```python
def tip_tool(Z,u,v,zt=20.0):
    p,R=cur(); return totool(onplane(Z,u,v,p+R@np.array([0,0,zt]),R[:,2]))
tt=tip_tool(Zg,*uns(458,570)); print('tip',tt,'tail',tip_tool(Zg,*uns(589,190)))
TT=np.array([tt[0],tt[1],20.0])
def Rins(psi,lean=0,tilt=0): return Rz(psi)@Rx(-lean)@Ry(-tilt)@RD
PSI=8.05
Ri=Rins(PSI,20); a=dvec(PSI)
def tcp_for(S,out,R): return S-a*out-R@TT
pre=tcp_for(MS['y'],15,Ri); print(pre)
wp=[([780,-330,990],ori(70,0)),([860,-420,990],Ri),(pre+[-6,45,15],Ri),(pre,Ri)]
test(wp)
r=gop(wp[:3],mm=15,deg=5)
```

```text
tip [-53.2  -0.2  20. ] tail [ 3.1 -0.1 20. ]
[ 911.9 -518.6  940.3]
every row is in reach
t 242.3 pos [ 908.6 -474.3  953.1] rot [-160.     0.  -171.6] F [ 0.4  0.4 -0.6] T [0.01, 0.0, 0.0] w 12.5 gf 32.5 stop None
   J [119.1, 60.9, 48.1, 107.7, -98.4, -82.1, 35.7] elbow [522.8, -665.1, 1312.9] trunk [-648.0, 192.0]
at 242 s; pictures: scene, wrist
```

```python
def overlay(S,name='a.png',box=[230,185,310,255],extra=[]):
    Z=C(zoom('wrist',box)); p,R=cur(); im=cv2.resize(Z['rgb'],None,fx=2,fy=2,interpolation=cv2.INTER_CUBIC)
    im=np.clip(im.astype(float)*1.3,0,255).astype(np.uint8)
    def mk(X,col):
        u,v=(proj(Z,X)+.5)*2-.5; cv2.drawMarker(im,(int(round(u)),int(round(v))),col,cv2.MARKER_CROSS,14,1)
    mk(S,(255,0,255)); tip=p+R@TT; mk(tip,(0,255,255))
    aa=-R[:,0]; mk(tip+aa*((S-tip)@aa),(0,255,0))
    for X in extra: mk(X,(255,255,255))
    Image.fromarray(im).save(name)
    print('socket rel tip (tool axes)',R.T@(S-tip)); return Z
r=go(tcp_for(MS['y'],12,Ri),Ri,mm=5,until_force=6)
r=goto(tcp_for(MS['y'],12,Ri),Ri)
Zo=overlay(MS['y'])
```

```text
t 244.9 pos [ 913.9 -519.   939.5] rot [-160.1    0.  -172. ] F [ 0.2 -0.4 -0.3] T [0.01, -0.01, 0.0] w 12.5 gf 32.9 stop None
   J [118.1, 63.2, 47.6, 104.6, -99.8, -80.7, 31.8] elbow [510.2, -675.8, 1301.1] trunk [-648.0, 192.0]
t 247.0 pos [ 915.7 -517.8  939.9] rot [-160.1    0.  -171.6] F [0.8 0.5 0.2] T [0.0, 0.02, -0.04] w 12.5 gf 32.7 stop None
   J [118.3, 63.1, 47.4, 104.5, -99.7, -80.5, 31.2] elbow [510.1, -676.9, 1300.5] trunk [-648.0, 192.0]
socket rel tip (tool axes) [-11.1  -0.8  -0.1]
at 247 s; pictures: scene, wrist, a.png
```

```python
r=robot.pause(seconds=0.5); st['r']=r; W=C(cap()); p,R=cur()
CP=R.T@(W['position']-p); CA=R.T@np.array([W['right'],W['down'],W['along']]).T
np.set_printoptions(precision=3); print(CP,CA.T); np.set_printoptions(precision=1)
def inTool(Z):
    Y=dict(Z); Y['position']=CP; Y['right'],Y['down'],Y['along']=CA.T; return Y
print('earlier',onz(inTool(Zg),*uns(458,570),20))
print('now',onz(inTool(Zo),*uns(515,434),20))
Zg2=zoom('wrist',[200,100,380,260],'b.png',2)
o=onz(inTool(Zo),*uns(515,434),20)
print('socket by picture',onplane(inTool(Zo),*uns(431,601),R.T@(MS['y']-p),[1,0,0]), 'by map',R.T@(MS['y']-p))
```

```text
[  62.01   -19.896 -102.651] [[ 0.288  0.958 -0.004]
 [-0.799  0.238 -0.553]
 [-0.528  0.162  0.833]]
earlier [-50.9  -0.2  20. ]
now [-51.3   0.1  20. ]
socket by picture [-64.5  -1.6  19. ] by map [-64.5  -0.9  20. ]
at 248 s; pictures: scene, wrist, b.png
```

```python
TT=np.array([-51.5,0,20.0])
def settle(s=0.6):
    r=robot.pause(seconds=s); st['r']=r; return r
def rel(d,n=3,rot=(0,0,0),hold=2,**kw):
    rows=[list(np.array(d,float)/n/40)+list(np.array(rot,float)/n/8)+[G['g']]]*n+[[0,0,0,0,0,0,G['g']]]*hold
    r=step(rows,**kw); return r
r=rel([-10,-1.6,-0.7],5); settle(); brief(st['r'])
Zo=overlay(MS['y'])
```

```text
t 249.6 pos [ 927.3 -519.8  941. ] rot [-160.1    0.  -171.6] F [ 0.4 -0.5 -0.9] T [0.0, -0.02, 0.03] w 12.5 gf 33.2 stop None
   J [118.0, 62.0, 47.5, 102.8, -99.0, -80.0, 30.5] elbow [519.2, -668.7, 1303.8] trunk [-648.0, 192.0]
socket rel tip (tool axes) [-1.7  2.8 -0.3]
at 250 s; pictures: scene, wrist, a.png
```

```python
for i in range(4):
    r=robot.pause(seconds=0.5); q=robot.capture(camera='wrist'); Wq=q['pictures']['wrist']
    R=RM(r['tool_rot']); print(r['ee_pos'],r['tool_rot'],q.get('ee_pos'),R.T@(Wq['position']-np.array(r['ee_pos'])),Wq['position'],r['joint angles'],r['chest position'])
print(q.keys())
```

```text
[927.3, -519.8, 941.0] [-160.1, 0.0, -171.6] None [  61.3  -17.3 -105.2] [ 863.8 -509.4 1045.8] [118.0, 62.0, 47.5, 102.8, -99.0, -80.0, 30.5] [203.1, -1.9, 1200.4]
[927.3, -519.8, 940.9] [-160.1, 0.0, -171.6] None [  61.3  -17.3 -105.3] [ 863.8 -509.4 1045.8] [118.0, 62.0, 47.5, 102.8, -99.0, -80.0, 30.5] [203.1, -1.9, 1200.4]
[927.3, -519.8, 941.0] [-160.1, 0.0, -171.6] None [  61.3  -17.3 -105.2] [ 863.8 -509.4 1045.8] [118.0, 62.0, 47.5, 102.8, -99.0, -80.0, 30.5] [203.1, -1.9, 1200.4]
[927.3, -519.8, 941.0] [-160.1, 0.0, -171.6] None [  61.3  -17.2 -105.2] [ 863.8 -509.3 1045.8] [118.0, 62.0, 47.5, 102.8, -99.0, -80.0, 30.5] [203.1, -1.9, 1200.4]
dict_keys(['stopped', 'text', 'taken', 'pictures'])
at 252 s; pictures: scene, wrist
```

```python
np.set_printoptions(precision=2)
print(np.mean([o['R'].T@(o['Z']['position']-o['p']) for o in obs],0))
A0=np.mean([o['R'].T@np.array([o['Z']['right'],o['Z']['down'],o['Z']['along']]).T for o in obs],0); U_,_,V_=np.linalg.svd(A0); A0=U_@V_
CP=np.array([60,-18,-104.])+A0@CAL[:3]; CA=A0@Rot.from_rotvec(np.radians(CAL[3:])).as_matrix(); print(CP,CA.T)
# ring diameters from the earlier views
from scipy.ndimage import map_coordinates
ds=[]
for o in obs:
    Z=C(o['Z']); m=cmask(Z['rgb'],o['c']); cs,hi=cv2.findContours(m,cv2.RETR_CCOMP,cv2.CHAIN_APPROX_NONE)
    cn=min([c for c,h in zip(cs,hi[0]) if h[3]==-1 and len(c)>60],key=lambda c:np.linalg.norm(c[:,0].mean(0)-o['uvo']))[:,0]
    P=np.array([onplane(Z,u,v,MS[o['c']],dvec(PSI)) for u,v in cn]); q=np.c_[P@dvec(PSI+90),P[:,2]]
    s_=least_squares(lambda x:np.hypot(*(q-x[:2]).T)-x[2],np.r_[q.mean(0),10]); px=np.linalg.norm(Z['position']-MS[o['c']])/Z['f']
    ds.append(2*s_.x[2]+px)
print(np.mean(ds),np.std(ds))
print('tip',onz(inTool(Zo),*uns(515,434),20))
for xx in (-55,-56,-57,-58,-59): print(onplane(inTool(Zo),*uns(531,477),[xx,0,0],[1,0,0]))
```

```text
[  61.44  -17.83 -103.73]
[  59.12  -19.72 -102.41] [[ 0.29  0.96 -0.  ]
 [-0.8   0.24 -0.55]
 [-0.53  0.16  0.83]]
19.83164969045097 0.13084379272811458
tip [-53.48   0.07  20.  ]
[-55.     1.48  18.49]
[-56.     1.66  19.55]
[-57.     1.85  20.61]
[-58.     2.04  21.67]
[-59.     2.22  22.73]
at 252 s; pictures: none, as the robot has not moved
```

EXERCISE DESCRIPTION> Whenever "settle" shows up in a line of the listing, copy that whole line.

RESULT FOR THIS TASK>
def settle(s=0.6):
r=rel([-10,-1.6,-0.7],5); settle(); brief(st['r'])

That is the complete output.